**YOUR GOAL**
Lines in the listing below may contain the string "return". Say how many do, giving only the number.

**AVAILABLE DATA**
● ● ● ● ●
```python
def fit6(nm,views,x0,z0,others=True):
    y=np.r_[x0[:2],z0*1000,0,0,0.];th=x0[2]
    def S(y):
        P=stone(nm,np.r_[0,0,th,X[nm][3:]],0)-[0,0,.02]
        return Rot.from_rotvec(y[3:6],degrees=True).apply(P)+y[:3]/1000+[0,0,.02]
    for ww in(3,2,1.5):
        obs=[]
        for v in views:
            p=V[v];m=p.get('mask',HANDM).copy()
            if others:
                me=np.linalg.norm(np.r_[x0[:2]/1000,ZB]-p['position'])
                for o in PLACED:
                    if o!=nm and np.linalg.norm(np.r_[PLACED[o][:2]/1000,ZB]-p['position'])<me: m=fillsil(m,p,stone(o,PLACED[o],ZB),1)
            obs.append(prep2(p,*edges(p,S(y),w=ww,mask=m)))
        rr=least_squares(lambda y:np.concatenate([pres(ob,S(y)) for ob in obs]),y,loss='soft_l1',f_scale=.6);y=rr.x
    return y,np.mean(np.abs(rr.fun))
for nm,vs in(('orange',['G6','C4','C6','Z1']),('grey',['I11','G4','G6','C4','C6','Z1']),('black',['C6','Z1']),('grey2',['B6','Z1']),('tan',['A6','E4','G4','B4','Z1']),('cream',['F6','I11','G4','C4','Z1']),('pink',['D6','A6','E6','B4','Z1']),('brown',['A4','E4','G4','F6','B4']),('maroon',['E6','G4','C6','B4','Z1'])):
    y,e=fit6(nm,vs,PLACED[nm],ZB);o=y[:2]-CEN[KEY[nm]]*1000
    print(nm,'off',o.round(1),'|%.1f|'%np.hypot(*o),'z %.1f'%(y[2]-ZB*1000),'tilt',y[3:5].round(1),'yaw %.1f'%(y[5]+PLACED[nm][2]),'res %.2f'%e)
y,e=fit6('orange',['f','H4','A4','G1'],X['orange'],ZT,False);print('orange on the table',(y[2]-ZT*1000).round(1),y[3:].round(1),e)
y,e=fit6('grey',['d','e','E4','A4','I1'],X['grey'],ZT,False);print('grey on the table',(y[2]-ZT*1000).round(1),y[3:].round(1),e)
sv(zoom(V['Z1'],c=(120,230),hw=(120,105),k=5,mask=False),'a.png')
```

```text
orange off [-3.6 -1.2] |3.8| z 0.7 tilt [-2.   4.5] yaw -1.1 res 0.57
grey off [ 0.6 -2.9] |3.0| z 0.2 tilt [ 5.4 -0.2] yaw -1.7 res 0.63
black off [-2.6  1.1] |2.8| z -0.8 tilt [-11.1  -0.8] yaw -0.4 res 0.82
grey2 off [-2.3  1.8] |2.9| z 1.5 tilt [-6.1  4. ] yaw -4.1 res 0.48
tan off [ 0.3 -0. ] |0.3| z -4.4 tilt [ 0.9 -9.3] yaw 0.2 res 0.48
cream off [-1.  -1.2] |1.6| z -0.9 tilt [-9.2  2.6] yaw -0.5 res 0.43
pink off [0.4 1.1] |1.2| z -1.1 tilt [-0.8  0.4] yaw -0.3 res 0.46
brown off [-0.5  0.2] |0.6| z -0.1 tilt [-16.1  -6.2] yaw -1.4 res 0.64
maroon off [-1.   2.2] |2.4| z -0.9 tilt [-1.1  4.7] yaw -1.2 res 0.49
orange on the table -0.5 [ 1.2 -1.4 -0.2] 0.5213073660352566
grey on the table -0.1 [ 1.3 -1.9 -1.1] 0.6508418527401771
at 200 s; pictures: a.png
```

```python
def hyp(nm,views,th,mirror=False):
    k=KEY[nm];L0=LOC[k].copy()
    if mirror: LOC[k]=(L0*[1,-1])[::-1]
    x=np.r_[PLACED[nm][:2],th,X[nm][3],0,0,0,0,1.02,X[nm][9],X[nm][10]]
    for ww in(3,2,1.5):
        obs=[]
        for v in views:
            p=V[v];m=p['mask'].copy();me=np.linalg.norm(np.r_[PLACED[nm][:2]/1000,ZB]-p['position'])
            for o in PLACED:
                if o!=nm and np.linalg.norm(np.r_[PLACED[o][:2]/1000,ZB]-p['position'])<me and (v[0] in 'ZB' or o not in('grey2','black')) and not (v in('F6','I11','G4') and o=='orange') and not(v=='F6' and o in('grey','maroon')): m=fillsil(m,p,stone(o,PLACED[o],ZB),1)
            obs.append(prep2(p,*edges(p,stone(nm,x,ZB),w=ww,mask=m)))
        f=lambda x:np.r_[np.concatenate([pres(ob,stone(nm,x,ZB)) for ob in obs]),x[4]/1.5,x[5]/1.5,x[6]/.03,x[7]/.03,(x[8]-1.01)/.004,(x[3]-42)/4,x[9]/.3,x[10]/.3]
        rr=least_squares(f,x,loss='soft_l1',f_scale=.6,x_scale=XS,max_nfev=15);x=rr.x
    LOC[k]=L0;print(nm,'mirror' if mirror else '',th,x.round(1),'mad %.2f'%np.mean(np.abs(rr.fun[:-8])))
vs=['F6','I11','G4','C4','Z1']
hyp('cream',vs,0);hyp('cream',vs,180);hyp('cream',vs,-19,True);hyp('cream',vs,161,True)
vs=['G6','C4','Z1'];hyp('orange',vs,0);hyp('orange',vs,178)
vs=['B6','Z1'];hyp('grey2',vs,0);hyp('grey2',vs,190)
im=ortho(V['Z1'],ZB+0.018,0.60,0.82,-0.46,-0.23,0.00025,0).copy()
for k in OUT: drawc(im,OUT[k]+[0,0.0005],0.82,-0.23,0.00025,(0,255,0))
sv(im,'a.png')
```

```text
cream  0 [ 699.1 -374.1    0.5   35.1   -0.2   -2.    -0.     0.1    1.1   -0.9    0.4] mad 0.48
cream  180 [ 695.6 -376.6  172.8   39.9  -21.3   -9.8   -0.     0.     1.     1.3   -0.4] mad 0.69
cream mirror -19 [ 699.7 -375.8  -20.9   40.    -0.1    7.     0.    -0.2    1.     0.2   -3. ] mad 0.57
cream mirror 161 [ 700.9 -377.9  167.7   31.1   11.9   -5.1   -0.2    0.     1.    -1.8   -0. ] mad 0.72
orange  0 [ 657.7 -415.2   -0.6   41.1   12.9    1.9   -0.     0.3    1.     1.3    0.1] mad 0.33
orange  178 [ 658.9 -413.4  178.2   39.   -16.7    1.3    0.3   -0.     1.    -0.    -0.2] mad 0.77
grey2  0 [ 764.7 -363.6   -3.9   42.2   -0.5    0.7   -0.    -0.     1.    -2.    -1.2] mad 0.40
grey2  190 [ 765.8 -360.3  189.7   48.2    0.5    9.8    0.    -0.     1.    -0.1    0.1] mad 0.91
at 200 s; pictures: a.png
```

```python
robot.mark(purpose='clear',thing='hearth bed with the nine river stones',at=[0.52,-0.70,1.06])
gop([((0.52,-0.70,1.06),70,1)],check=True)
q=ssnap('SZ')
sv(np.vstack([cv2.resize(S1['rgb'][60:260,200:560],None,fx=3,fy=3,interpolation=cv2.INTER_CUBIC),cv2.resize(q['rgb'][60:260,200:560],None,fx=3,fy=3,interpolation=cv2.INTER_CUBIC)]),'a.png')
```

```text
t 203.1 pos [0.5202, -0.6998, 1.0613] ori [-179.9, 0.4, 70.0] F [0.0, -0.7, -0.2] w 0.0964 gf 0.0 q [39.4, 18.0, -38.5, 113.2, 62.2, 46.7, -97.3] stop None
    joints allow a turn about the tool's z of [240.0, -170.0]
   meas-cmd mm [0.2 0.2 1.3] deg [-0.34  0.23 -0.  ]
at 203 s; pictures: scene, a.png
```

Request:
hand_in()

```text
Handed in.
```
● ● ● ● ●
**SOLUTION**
2